Shimoni Slave Cave
Cave_bureau in collaboration with Professor Phil Ayres and Jack Young, Chair for Biohybrid Architecture at the Royal Danish Academy, Copenhagen, Denmark.
The rattan weave structure on display transposes a section of the Shimoni Slave Caves at 1:1 using the ancient Kagome weaving technique. The Shimoni caves are situated 75km south of Mombasa in the coastal town of Shimoni in Kwale county, next to the border with Tanzania. The Shimoni caves are a site that has witnessed traumatic acts under Imperial Colonialism, having been used as holding pens for hundreds of thousands, if not millions of slaves, shipped from the East African coast to the middle East during the 19th Century. The weave reimagines this space of trauma as a space for repair and healing, uncovering forgotten histories whilst simultaneously reconfiguring the surrounding space of the British Pavilion.
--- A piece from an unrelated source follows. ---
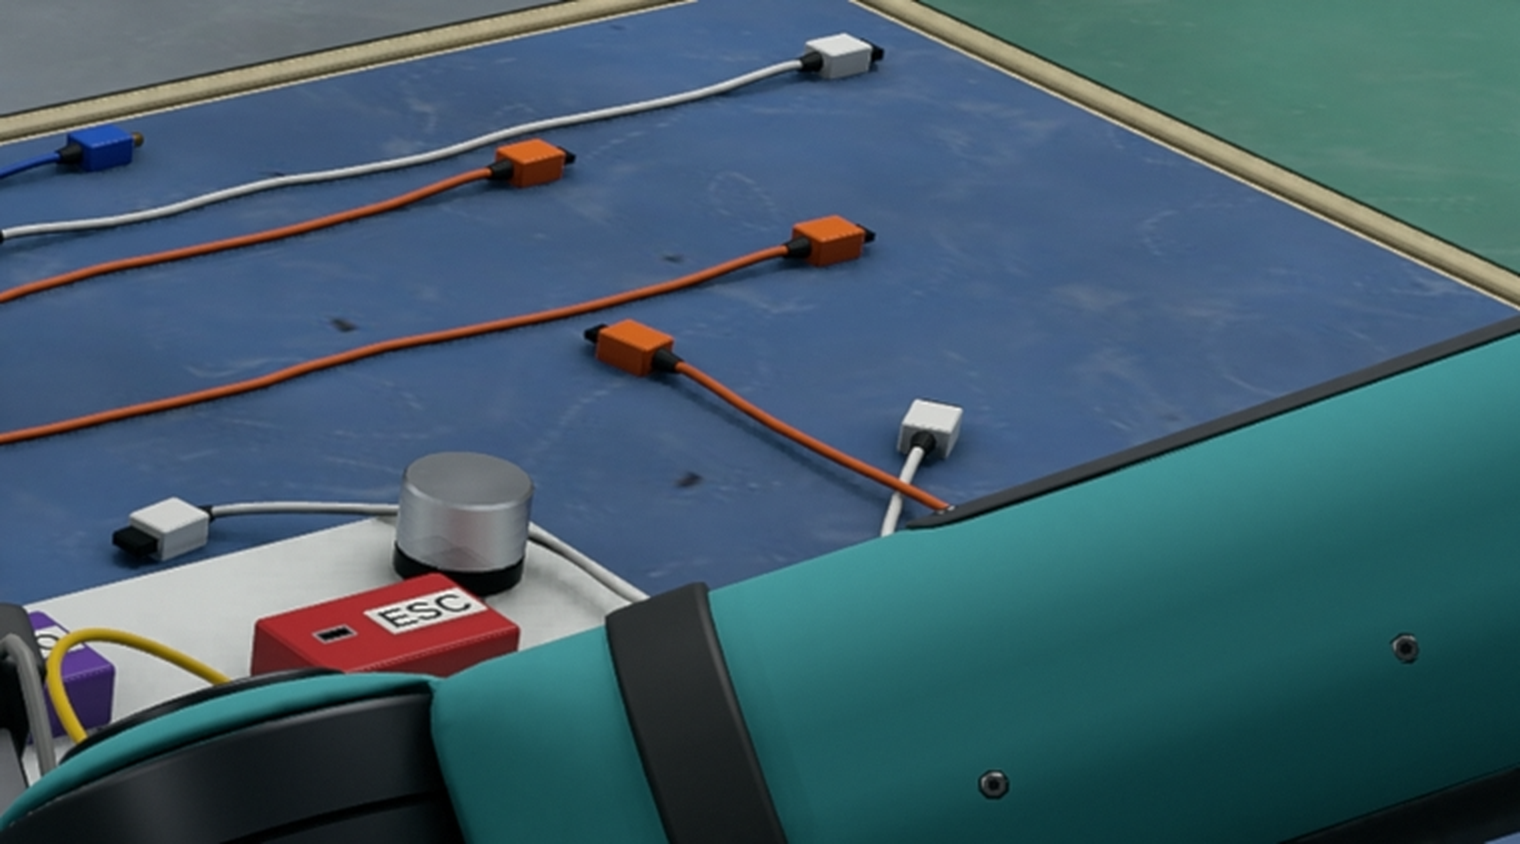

The weaving technique, based on a tri-hexagonal lattice, embeds principled methods for generating double curvature through the replacement of hexagons with different polygons. This allows complex geometries to be approximated using straight strips of material. In providing rational and principled ways to produce complex geometry without needing to cut or form components to the target geometry, the technique offers tantalising possibilities for architectural fabrication without the need for mechanical or chemical fixings – at least within the structural lattice. At the Chair for Biohybrid Architecture, this is being actively researched in the context of solid-timber gridshells through the Kagome Architectures project, funded by a 5-year Carlsberg Foundation Semper Ardens Accomplish grant.
The weave was originally conceived and produced by the Chair for Biohybrid Architecture in collaboration with Cave_bureau and Lousiana Museum of Modern Art (Denmark) for the exhibition Cave_bureau – The Anthropocene Museum in 2023, which formed part of The Architect’s Studio series.